One of our last stops in Iraq, because the immigration refused to extend our 30 days visa, was the principal port of Iraq – Basra. The city is situated on the western bank of the Shaṭṭ Al-ʿArab (the waterway formed by the union of the Tigris and Euphrates rivers) at its exit from Lake Al-Ḥammār, 110 km by water above Al-Fāw on the Persian Gulf. The adjacent terrain is low-lying and deeply intersected by creeks and small watercourses.
Basra was founded as a military encampment by the second caliph, ʿUmar I, in 638. The first architecturally significant mosque in Islam was constructed there in 665. After that, however, Basra was a focus of the political strife between the competing religious factions in Islam. Moreover, a volatile social situation intensified this political friction. Whereas the Arab army constituted an aristocracy in Basra, the local and various migrant peoples who had settled there (Indians, Persians, Africans, Malays) were merely mawālī or clients attached to Arab tribes. Basran history from the late 7th century is thus unrest and insurrection.

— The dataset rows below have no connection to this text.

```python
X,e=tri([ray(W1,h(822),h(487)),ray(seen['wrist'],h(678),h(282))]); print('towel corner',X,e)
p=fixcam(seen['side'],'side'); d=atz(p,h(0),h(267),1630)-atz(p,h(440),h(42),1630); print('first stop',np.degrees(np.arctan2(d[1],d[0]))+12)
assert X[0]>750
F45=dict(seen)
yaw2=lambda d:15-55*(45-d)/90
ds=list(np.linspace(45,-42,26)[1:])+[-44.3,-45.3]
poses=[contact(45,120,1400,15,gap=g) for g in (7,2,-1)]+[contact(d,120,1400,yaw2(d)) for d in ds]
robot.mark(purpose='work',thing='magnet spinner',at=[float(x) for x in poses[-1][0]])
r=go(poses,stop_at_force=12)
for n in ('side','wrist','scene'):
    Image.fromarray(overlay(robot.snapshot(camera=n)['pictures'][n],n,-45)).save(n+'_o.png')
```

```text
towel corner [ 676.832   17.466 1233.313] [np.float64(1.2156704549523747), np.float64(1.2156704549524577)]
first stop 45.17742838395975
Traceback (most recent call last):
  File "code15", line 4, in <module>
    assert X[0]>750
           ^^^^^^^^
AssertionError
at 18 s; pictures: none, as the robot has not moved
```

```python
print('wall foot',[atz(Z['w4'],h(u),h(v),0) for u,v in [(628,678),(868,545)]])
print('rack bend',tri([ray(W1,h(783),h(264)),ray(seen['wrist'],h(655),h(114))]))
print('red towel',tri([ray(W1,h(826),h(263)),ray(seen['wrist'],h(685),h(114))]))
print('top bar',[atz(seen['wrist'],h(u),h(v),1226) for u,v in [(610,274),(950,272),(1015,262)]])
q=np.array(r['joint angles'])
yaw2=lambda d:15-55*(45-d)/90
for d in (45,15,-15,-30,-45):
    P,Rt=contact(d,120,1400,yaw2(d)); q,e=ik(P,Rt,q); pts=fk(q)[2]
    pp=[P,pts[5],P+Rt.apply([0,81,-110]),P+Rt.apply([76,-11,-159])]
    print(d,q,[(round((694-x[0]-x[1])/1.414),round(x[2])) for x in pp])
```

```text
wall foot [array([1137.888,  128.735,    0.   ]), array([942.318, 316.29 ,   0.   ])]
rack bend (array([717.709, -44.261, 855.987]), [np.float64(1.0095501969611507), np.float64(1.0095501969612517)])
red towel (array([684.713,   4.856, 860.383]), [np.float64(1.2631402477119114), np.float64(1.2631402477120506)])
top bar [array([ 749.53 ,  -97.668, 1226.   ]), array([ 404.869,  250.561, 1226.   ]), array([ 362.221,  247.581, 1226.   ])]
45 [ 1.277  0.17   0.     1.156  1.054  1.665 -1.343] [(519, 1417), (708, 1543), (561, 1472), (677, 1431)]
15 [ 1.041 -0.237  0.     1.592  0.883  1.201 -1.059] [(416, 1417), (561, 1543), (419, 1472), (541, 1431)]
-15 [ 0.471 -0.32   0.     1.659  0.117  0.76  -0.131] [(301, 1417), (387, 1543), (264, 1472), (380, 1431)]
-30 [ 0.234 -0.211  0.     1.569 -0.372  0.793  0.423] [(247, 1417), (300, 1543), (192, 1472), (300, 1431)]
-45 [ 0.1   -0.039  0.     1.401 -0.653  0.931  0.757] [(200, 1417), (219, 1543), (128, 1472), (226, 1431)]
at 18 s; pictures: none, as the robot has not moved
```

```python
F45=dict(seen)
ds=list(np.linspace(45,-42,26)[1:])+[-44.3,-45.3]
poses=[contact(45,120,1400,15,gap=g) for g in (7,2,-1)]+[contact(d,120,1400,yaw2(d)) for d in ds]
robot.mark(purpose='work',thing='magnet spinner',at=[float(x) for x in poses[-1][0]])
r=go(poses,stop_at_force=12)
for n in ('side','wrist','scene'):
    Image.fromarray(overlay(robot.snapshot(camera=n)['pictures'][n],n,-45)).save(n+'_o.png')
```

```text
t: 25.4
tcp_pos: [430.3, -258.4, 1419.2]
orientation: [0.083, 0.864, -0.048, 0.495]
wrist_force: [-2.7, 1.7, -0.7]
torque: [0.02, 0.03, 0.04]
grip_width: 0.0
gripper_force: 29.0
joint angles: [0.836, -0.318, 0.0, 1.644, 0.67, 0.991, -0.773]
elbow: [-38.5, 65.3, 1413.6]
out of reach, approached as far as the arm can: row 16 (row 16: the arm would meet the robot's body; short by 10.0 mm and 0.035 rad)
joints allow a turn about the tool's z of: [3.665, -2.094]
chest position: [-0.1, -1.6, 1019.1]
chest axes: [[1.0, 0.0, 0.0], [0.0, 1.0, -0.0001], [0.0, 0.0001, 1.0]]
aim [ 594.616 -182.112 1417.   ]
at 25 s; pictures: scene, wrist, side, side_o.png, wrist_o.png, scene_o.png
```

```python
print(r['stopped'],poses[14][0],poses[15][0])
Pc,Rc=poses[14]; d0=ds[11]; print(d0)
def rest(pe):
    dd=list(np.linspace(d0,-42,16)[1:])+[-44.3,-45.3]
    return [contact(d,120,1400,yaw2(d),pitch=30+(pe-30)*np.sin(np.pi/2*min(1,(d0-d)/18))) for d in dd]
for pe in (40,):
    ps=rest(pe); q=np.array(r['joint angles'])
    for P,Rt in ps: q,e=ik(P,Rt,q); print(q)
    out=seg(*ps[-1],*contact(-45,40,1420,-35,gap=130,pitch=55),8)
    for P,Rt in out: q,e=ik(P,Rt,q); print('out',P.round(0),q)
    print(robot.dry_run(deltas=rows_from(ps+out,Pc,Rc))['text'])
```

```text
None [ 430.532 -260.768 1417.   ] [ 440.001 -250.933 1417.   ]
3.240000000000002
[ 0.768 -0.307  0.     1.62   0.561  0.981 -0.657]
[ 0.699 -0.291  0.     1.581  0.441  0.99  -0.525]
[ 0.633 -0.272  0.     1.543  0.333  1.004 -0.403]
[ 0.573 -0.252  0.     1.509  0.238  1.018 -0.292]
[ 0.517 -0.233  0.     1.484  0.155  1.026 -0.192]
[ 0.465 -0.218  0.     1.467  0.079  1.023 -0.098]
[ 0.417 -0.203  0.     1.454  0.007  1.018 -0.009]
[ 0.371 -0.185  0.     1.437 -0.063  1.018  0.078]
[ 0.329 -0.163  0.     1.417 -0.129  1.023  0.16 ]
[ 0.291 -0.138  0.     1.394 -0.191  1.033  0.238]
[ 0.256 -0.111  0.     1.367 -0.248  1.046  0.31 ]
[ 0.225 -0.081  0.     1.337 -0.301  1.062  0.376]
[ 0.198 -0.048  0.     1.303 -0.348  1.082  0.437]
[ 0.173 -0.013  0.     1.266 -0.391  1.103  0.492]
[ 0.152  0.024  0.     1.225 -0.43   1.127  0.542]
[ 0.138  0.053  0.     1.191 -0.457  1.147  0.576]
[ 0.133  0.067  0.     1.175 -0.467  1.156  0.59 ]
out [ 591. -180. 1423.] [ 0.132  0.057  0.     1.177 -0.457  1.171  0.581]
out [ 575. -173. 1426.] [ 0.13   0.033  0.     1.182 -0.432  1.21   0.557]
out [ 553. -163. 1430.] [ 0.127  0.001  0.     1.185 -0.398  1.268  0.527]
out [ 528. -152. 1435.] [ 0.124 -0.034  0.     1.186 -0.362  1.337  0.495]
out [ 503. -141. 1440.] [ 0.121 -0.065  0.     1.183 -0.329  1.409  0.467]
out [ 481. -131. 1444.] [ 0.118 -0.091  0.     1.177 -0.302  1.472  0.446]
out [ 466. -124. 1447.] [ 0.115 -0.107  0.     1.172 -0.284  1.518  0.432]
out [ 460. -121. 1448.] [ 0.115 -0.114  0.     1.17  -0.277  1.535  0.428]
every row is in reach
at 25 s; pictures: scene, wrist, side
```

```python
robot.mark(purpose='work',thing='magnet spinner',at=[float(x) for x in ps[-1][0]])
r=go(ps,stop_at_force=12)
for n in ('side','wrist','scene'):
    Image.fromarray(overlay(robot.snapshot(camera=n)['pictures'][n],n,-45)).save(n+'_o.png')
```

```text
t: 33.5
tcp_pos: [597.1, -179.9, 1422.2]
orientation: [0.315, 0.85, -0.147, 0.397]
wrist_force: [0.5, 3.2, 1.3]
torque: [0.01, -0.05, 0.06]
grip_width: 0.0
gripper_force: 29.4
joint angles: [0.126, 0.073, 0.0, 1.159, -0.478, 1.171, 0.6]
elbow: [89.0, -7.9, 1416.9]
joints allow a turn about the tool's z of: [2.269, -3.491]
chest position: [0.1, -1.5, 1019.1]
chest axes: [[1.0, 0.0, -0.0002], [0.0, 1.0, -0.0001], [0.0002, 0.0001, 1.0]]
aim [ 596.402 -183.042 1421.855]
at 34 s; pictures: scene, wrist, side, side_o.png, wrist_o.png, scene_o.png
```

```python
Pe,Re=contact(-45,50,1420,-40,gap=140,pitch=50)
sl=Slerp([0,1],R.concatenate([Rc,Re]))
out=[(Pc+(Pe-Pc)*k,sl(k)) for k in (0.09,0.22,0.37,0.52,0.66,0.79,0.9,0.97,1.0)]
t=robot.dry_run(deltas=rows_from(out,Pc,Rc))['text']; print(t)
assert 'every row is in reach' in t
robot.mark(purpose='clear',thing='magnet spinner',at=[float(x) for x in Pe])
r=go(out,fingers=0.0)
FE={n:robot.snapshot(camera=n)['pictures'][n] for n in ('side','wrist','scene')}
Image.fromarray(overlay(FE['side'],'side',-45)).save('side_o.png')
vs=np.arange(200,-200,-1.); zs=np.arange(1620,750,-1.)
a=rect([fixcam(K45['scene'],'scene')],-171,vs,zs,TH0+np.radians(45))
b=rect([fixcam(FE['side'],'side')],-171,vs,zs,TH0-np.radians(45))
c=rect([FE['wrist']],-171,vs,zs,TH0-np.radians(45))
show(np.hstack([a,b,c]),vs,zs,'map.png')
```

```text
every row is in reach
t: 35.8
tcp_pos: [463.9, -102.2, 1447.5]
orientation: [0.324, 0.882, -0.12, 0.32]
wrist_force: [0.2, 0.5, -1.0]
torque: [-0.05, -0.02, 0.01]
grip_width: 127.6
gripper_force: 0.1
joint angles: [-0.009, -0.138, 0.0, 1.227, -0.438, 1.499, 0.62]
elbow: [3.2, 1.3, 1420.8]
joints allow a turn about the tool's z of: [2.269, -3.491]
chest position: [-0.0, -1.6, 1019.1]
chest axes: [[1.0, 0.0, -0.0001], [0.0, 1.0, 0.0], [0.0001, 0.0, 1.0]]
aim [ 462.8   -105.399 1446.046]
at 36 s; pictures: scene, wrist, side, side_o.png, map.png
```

Basra had been, however, a brilliant cultural center in its own right throughout the 8th and into the 9th century. It was the home of noted Arab grammarians, poets, prose writers, and literary and religious scholars. Islamic mysticism was first introduced in Basra by al-Ḥasan al-Baṣrī, and the theological school of the Muʿtazilah developed there. Basra is perhaps best known to Westerners as the city from which Sinbad set out in The One Thousand and One Nights.
The growth of Iraq’s petroleum industry in the postwar decades turned Basra into a major petroleum refining and exporting center. Basra’s refinery was much damaged by the Iran-Iraq War in 1987 and suffered extensive damage in 1991 during the Persian Gulf War and subsequent fighting between rebel factions and government troops. Other damages made Iraq War, which commenced in March 2003. The city’s garrison was deemed too significant a threat to the U.S.-led coalition’s supply lines. Shortly after the onset of the war, British troops engaged in a systematic siege operation against the Iraqi army and paramilitary forces in and around the city. After two weeks of fighting, Basra fell. British armed forces occupied and governed the region until December 2007, when security responsibilities were returned to the Iraqi government.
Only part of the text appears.